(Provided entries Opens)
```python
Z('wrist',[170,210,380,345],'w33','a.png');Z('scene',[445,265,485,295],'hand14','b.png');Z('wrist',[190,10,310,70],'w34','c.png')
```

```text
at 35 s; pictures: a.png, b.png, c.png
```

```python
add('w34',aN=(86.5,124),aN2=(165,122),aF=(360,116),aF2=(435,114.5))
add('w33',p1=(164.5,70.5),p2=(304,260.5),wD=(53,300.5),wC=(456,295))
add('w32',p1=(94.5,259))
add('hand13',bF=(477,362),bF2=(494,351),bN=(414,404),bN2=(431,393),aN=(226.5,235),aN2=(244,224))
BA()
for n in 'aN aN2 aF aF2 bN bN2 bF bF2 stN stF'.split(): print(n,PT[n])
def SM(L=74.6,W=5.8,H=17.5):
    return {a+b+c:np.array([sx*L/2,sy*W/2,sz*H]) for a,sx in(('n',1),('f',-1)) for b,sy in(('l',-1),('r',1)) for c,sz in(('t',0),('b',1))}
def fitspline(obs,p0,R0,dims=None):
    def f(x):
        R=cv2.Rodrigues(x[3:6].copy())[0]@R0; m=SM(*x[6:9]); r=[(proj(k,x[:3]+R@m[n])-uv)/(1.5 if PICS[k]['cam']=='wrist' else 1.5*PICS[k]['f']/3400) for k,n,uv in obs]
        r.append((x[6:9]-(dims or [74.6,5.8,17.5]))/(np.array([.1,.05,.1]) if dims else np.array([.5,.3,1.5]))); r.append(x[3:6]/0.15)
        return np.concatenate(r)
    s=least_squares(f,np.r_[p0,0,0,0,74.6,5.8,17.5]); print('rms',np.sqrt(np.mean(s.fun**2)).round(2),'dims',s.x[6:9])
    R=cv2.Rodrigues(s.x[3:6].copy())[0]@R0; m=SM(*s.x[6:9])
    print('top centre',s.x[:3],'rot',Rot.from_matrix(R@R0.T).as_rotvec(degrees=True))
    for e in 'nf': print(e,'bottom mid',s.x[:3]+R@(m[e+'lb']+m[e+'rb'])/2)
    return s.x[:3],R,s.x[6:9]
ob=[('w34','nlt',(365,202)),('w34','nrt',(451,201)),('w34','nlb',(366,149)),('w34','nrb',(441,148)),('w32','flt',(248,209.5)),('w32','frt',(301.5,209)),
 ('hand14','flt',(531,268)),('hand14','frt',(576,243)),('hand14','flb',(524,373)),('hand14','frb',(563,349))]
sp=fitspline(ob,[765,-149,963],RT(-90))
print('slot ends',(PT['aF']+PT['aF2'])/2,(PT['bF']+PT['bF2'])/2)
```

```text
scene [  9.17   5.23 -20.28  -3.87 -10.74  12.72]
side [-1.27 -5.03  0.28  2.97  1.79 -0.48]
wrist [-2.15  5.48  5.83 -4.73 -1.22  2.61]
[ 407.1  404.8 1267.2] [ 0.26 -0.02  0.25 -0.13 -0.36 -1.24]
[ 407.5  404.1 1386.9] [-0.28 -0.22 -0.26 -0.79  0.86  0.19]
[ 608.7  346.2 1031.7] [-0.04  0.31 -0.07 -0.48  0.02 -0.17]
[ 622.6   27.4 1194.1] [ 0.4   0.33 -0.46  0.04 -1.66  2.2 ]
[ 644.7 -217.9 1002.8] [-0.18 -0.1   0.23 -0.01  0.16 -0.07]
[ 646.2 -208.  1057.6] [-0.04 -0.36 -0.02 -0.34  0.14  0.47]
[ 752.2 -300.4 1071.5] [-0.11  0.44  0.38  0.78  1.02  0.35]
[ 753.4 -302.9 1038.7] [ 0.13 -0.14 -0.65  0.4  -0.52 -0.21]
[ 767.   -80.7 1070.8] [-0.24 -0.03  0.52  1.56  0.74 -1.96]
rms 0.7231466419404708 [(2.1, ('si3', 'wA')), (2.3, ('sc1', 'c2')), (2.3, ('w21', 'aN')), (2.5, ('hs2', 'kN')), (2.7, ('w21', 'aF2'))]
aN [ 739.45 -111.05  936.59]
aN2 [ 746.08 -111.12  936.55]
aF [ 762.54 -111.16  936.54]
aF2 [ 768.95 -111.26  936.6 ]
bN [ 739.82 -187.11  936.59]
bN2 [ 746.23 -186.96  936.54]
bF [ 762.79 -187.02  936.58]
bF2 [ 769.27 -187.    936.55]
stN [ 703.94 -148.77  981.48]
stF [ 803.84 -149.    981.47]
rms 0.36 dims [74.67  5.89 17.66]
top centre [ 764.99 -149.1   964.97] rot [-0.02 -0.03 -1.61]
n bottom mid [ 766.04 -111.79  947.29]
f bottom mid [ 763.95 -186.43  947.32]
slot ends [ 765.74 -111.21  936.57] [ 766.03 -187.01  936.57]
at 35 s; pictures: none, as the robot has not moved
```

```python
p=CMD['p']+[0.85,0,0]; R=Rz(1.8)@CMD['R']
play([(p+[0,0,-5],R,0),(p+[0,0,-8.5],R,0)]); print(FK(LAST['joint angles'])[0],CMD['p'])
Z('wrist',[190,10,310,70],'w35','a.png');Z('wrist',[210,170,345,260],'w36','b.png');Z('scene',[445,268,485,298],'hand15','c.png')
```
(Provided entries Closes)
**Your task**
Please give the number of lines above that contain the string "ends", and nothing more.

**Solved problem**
2